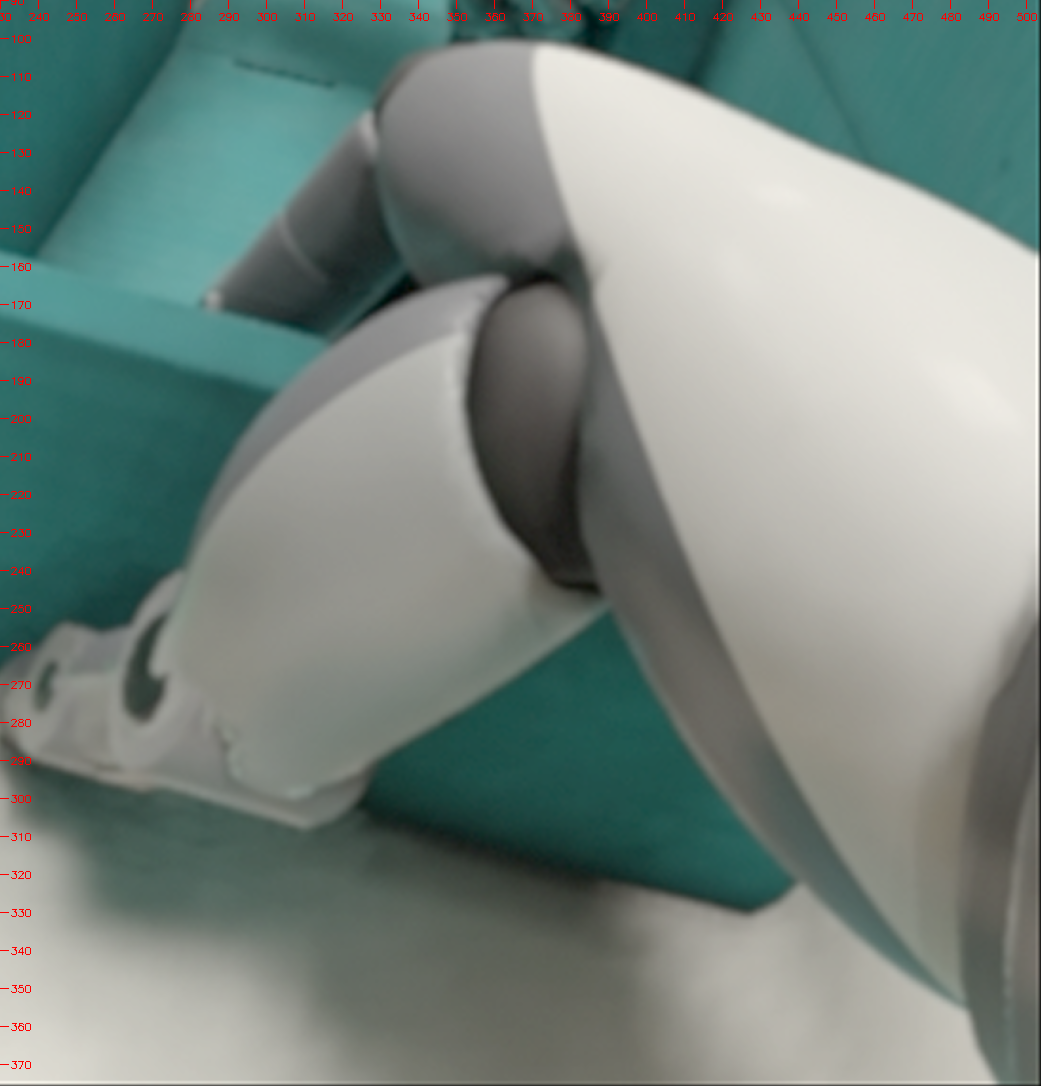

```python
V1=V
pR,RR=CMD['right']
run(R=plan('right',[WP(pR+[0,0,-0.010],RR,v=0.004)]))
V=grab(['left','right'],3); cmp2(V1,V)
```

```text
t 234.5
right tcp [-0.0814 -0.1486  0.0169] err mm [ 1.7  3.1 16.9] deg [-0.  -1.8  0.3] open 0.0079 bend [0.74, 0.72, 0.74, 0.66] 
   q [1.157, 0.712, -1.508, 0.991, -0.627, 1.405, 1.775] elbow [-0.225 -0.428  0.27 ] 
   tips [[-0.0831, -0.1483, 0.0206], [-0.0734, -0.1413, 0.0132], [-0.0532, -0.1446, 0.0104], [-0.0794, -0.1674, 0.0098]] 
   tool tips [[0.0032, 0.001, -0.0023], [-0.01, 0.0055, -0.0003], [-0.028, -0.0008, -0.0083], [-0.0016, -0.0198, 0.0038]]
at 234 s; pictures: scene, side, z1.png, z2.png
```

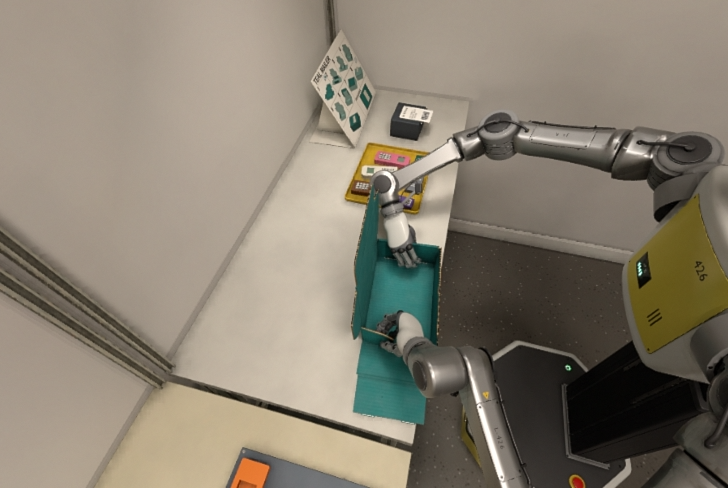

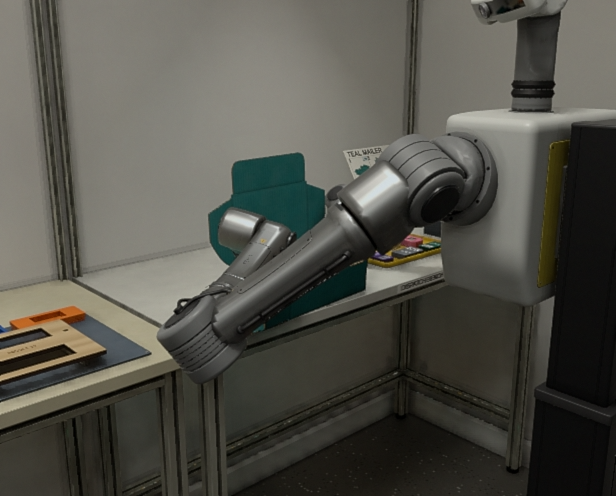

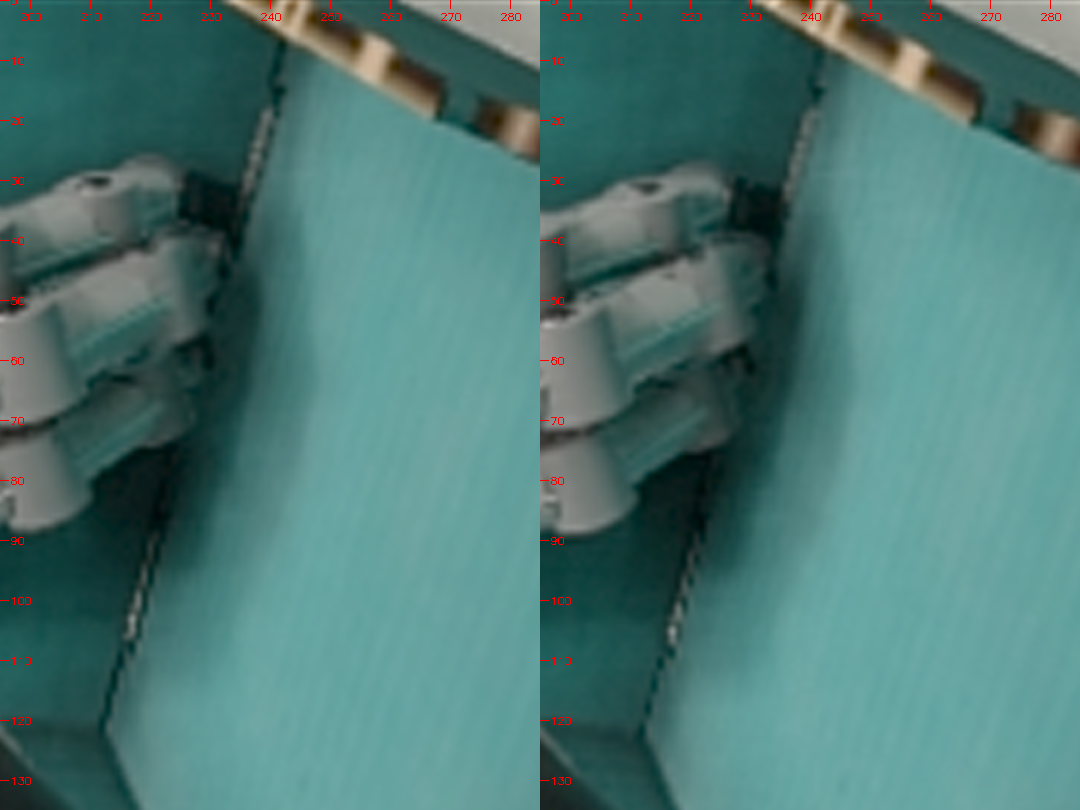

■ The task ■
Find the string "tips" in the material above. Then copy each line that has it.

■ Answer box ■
   tips [[-0.0831, -0.1483, 0.0206], [-0.0734, -0.1413, 0.0132], [-0.0532, -0.1446, 0.0104], [-0.0794, -0.1674, 0.0098]] 
   tool tips [[0.0032, 0.001, -0.0023], [-0.01, 0.0055, -0.0003], [-0.028, -0.0008, -0.0083], [-0.0016, -0.0198, 0.0038]]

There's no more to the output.